Tony Vasell, an elder at Grace Lutheran Church, Mastic Beach (Long Island), N.Y., said the congregation in the largely “blue-collar” community 60 miles from Manhattan has “grown due to friends and family personally inviting others to church,” an effort that “had been extended and faithfully nurtured for many years.”
 
“There seems to be a strong desire for the Word of God as well as a sense of community and fellowship among our new folks,” Vasell said.
 
He said that Grace’s pastor, Rev. Richard Jones, who was also at the event, “has ensured that we have a safe and nurturing environment for all ages, he teaches … based on Scripture, and he applies Law and Gospel with great wisdom, teaching various lay leaders to do the same.”
 
“We are also not afraid to help and reach out in our community,” Vassell said.
 
He told Reporter in late May that he and Jones had already shared with the congregation their covenant goal of 575 new adult confirmations over the next five years.
 
“We told them that this is a goal in which the Holy Spirit would have to be the author,” Vassell added.
 
Dr.
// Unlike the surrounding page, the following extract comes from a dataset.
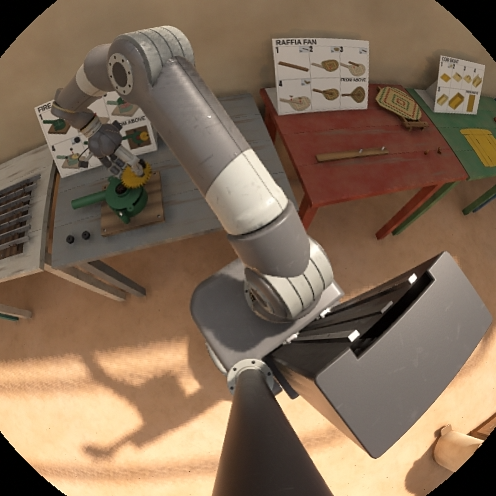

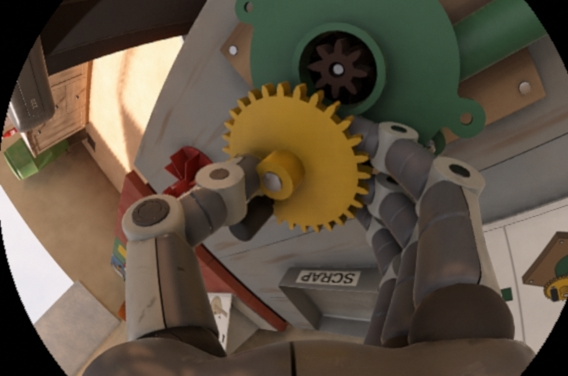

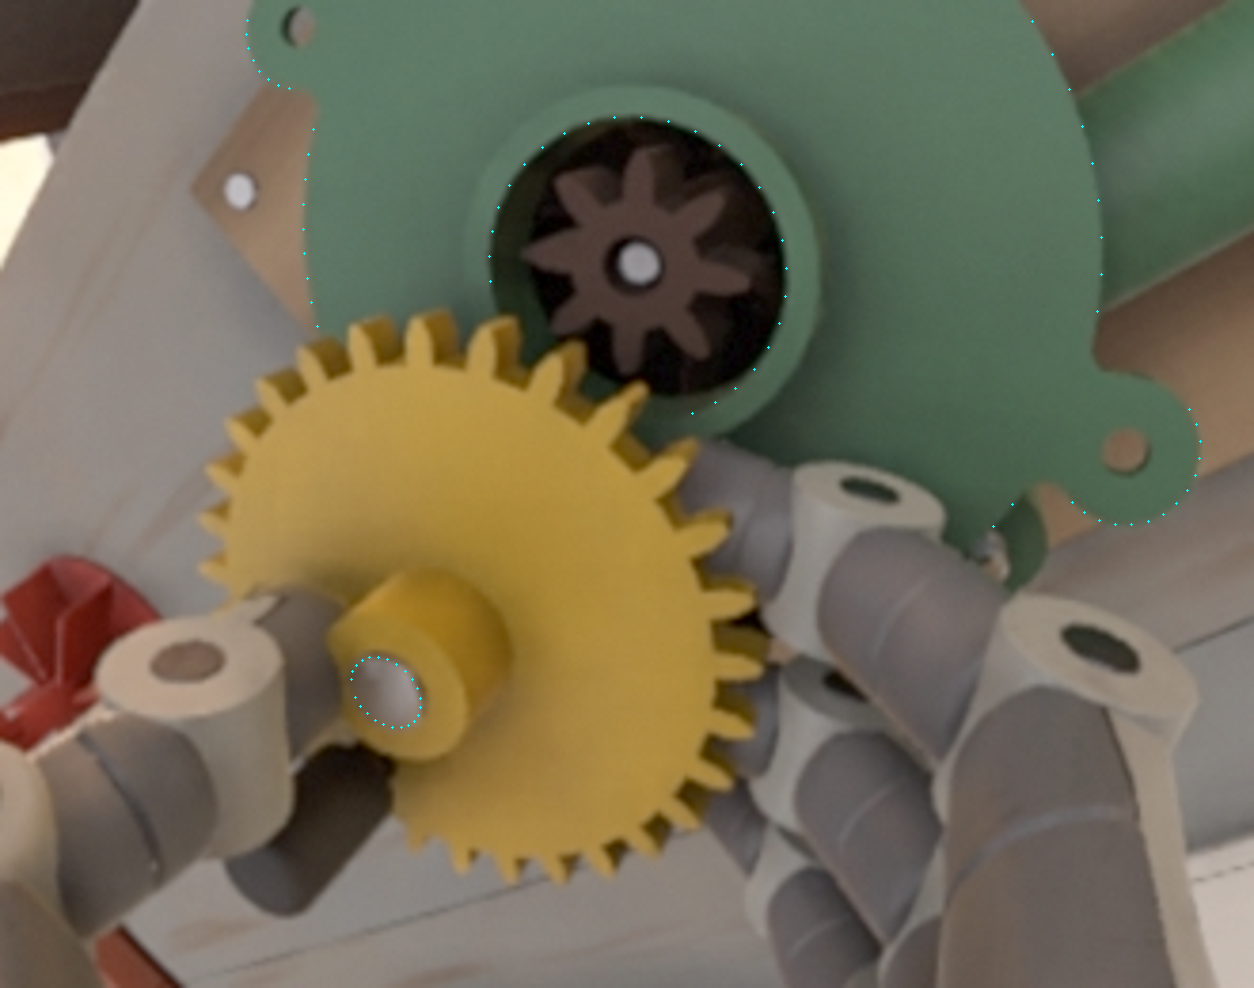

Mike Ramey, pastor of Family of Faith Lutheran Church, Houston, said that while the congregation “has a lot of ministry activity in comparison to most of the congregations of the LCMS, the overall factor [for its low members-to-converts ratio] that seems to be readily identified is in the area of developing relationships.”
 
“Additionally,” Ramey said, “every member is seen as an evangelist, and loving outreach is stressed among greeters, ushers, Sunday-school teachers, and general membership.  All members are expected to be inviting members; all members are encouraged to be welcoming members.”
 
Ramey said the congregation is planning to hold an “Igniting Congregations” event of its own in August, “inviting area congregations to examine the data, hear more about the Synod’s Ablaze!  initiative and consider mission-and-ministry endeavors for themselves and the entire Houston area.”

Ramey added that congregations gathered for that event interested in forming a partnership would start coming together again in September for a series of monthly meetings “to examine the various ways each congregation can work toward the goal of increasing adult confirmations.”

“Most of what was discussed in Knoxville is simple,” Ramey said.  “It’s not brain surgery…. The simple fact is that healthy congregations grow.  They grow out of a natural desire to share and pass on what they have by their relationship with the Lord and relationships with their fellow members.  Simply sharing ideas that work in the different congregations of Synod is a good starting point.”